Nome: Costantino VI, Kōnstantinos VI 
Nascita: Costantinopoli, 14 gennaio 771 
Morte: Costantinopoli, 19 agosto 797 
Padre: Leone IV 
Madre: Irene l'Ateniana 
Dinastia: Isaurica Coimperatore di Leone IV dal 776 
Mogli: Maria di Amnia e Teodota 
Figli: Efrosina ed Irene da Maria di Amnia, e Leone da Teodota Fratellastro di sant'Antusa di Costantinopoli
Regno: 780 - 796 


LA REGGENZA (780-790)

Costantino VI succedette alla morte di Leone IV nel 780, a soli nove anni con la reggenza della madre Irene, che cercò l'aiuto della sorellastra del marito, Antusa, nella gestione dell'impero, ma questa rifiutò per dedicarsi alla vita religiosa. Irene fece subito edificare un nuovo palazzo, presso uno dei porti di Costantinopoli: il ricchissimo Palazzo dell'Eleuterio.

Ma i cinque fratelli dell'Imperatore Leone IV: Niceforo, Cristoforo, Niceta, Antimo ed Eudocimo, appoggiati da Gregorio, logoteta del Dromos e da Elpidio, Strategos di Sikelia, dopo soli due mesi dall'ascesa di Costantino VI, si rivoltarono volendo porre Niceforo al trono. 

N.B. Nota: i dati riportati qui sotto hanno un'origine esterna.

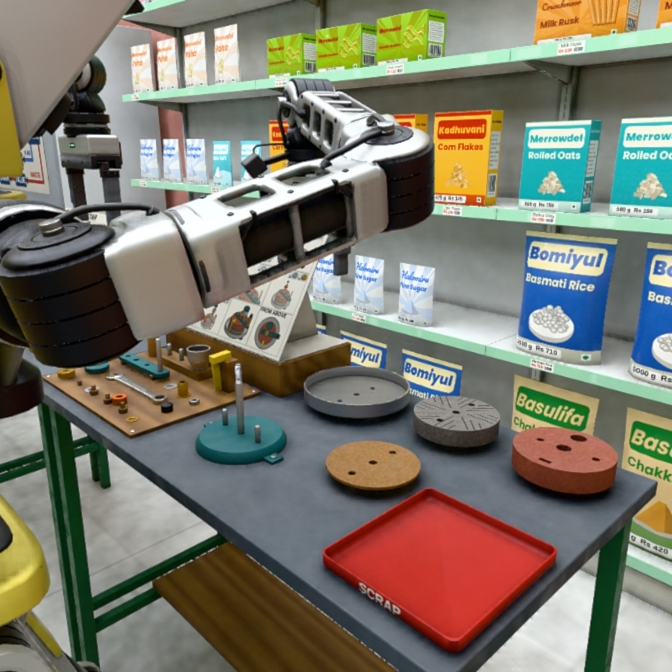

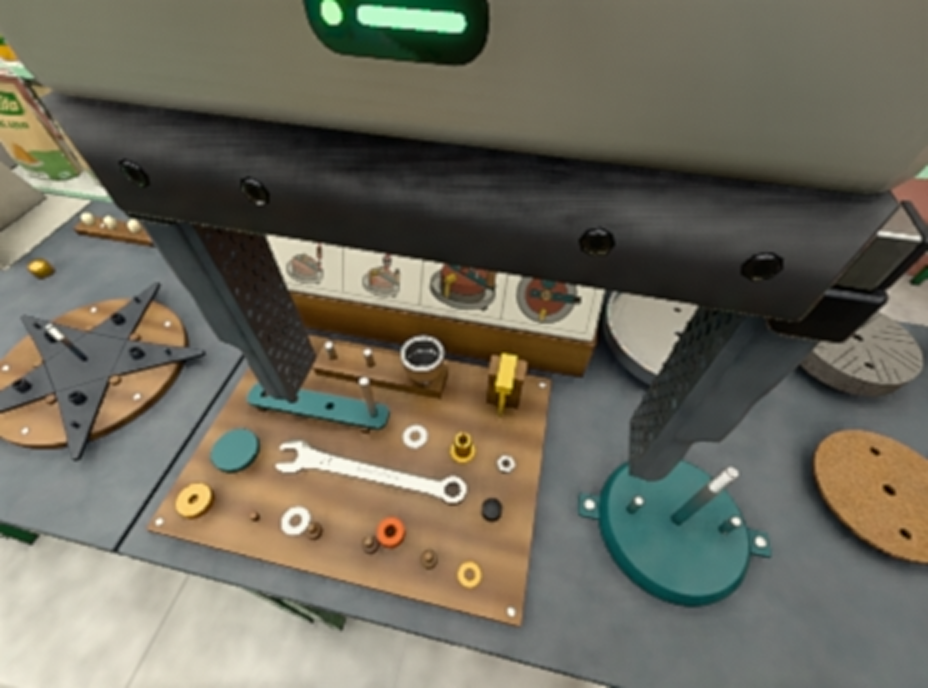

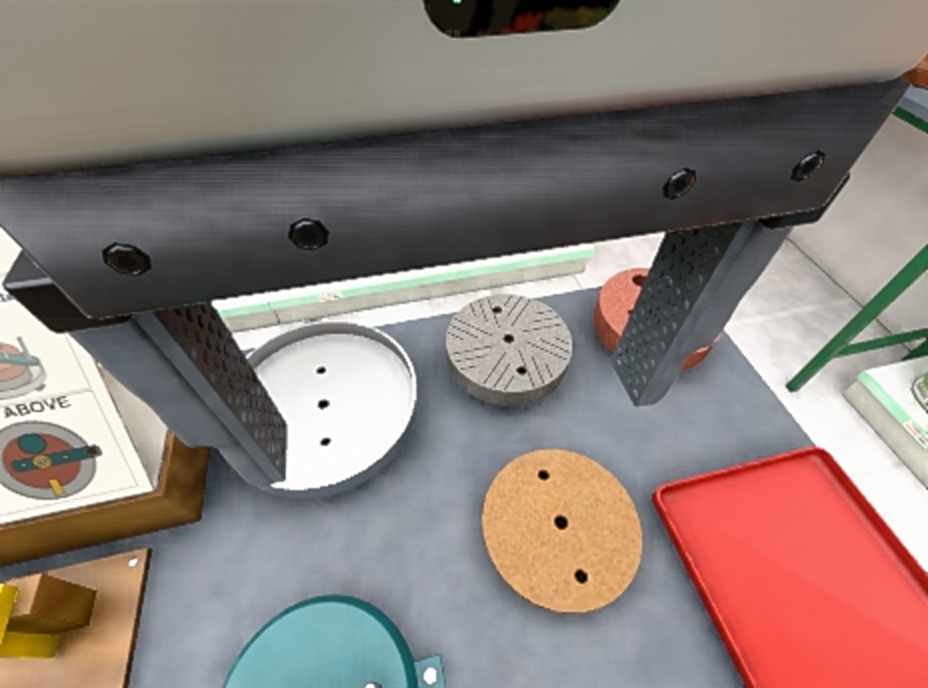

La rivolta, appoggiata dagli iconoclasti, venne sbaragliata e Irene costrinse i cinque cognati a farsi preti mentre a Gregorio e i suoi complici vennero cavati gli occhi. Irene fece poi arrestare e torturare la famiglia di Elpidio contro cui inviò una flotta che riuscì a riconquistare la Sicilia; Elpidio fuggì in Africa, dove gli Arabi lo trattarono come un re.

Nel 782 l'Impero Bizantino venne attaccato dagli arabi-musulmani del califfo Hārūn al-Rashīd che marciò con poco meno di 100.000 uomini, fino al Bosforo, occupando la riva opposta a Costantinopoli. Irene allora inviò contro gli Arabi l'esercito al logoteta postale Stauracio che però venne tradito e fatto prigioniero, riscattato poi da Irene, che pagò gli arabi pure per ottenere la tregua e la liberazione dei prigionieri bizantini in mano musulmana.

Poi Irene inviò il suo esercito al comando di Stauracio contro gli Slavi, creando un nuovo thema di Macedonia nei territori conquistati. Per questo trionfo l'Imperatrice fece erigere la Basilica di Santa Sofia a Salonicco. 

CARLO MAGNO

Quindi la madre di Costantino VI fece preparare un concilio che abolisse l'iconoclastia che si tenne il 31 luglio 786, a Costantinopoli, interrotto dalle truppe iconoclaste che Irene inviò allora in Asia Minore a combattere gli arabi e trasferì nella capitale quelle iconodule. Nel 785, Irene non versò più il tributo al Califfato abbaside e gli Arabi devastarono il Thema degli Armeniaci, che per ritorsione devastarono la fortezza di Hadath in Cilicia.

Nel 787 si ripetè il settimo Concilio Ecumenico a Nicea, che condannò l'iconoclastia e scomunicò gli iconoclasti, ripristinando il culto delle immagini sacre, ma non avendo invitato una delegazione franca Carlo Magno chiese la scomunica per Irene.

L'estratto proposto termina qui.